Las almejas, una desconocida fuente de salud

Uno de los platos más ricos en proteínas y minerales y también más equilibrados desde el punto de vista nutricional son las almejas a la marinera

FERMÍN APEZTEGUIA

Pocos platos resultan tan sabrosos y apreciados por los comensales, sea cual sea su edad, como las almejas a la marinera. Hundidas en su salsa verde, tan típica de la cocina vasca, constituyen además una de las cazuelas más equilibradas y nutricionalmente más placenteras del recetario tradicional. Son tan ricas en proteínas y minerales, que a nada que se cuide un mínimo su elaboración pueden incluso formar parte no ya de una dieta sana y equilibrada, sino hasta de un menú dietético.

Alguna pega tienen, como no podía ser de otro modo en estos tiempos que corren de mares y tierras contaminadas. Pero tranquilidad, nada que no nos permita disfrutar de lo lindo de esta delicada joya salida del fogón y la chapa de nuestras amamas y de las suyas.

«Es una receta sencilla, que puede aportar a nuestro organismo nutrientes básicos, algunos de ellos en cantidades muy interesantes», comenta la nutricionista Miren Salazar, de la clínica Pinies. La lista de bondades de este bivalvo es amplia porque es una fuente de ácidos grasos omega tres y de oligoelementos como calcio, fósforo, selenio y otros más, entre los que destacan tres: yodo, hierro y, algo que quizás no se imaginaban, potasio.

Un plátano de mar

Cien gramos de almejitas contienen nada menos que 170 miligramos de yodo, un elemento esencial en la producción de hormonas tiroideas, que son las garantes del buen funcionamiento del metabolismo. Además, favorecen el buen desarrollo de los huesos y del cerebro, en especial durante el embarazo y la infancia. «La sal marina suele ser muy rica en yodo. Por eso, en época de hambrunas, el bocio –que es un agrandamiento anormal de la glándula tiroides– se convirtió en un verdadero problema de salud en zonas del interior de España», recuerda la especialista.

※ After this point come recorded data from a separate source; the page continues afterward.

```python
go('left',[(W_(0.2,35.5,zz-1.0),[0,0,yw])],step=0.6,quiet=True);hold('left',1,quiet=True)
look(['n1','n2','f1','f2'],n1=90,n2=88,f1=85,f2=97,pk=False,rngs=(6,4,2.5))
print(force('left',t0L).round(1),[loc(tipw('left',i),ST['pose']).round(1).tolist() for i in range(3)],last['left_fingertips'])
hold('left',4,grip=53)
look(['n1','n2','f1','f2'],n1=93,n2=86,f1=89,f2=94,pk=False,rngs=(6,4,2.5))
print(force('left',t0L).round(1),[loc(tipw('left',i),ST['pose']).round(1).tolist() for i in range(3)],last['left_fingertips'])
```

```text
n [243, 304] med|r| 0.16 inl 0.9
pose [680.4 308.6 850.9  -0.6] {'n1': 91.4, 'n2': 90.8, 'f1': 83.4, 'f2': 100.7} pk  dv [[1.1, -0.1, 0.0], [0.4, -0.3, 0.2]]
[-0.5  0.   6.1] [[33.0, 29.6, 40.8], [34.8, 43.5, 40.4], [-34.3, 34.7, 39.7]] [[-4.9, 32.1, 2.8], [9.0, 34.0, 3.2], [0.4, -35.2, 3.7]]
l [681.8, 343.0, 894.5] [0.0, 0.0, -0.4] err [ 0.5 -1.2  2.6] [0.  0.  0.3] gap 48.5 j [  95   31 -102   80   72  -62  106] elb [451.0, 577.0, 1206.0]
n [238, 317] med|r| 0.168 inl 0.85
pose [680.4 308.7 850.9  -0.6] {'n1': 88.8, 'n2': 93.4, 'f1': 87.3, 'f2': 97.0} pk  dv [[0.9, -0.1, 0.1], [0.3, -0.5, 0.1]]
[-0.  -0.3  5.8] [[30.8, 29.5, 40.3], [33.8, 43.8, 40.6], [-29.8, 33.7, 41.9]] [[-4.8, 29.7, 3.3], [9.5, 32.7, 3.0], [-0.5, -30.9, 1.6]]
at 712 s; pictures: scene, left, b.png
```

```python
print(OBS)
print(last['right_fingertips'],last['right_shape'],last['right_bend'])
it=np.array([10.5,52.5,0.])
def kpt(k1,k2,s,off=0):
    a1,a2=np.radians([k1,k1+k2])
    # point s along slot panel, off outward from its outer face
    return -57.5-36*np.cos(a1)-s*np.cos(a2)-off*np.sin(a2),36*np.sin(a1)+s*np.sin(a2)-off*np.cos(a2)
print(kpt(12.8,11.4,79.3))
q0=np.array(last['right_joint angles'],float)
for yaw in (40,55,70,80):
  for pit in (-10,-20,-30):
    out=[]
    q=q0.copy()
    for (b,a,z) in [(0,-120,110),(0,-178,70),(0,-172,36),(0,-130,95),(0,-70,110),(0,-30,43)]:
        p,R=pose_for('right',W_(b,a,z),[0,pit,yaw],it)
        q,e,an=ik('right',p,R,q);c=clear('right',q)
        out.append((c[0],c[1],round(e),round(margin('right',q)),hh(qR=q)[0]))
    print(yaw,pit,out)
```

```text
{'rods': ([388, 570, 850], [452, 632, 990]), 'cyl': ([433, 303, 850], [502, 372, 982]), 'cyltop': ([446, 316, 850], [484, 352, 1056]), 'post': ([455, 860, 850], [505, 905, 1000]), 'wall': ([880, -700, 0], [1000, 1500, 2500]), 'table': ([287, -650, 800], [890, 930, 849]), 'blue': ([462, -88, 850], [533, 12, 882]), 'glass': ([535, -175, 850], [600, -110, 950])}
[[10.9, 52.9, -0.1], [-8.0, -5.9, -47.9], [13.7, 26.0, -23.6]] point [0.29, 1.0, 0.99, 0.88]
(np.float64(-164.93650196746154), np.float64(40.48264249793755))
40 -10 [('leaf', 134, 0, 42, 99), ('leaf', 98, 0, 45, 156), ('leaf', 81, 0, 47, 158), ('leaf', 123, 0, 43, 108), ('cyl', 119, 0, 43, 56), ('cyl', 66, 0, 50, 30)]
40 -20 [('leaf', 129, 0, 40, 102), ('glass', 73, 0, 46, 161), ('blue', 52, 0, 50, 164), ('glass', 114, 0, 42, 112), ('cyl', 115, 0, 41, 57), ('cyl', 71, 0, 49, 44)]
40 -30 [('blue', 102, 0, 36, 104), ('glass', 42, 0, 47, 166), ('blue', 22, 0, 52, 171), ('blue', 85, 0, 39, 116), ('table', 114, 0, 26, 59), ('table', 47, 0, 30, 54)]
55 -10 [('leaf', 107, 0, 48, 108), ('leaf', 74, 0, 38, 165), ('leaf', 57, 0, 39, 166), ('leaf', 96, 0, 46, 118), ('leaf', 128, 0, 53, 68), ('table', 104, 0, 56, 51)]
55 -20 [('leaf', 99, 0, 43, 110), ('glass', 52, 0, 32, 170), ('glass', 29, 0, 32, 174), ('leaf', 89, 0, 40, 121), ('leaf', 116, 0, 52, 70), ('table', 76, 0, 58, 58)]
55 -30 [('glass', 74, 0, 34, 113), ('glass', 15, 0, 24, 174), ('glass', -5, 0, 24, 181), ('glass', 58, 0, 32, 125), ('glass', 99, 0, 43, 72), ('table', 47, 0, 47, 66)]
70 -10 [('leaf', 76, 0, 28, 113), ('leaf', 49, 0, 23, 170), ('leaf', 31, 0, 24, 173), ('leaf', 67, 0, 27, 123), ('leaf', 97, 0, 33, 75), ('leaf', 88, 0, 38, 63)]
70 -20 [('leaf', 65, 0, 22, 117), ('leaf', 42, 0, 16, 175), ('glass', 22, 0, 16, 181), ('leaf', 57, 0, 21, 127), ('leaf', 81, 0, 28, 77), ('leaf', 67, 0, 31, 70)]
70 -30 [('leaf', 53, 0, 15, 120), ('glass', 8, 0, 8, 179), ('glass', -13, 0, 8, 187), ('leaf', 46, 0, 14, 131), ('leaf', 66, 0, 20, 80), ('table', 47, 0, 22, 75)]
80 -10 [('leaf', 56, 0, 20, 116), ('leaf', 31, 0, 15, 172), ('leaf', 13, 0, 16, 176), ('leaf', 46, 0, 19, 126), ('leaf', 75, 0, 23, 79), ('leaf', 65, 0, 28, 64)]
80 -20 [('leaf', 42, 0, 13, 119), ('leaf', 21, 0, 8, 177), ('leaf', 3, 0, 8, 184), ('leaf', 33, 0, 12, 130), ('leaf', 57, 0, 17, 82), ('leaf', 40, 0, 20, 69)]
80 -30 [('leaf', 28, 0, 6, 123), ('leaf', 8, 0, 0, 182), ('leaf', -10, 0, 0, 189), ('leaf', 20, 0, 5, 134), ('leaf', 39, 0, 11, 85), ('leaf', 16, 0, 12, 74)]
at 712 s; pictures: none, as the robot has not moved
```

En esa misma ración tendríamos también 24 miligramos de hierro, fundamental para la fabricación de hemoglobina. Su consumo resulta por ello muy interesante para las mujeres embarazadas o durante la menstruación. Lo sorprendente de las almejas es, sin embargo, su alta concentración de potasio, 314 miligramos, comparable prácticamente con la del plátano, que llega a 350. Parece increíble que sea para tanto, ¿verdad? El potasio es un componente básico del cuerpo humano. Posibilita funciones básicas de las células, ayuda a la contracción muscular, mantiene constante el ritmo cardiaco, garantiza el buen funcionamiento de los nervios... En fin, una joya.

Cuidado: microplásticos

¿Qué problema tienen las almejas?¡Los humanos! Un informe de la Organización de Consumidores y Usuarios (OCU) estima que el 71%de los moluscos que llegan a nuestra mesa contiene microplásticos que comemos sin enterarnos. Y eso que mejillones, chirlas y almejas «deben someterse a un tratamiento de depuración antes de ser destinadas al consumo humano».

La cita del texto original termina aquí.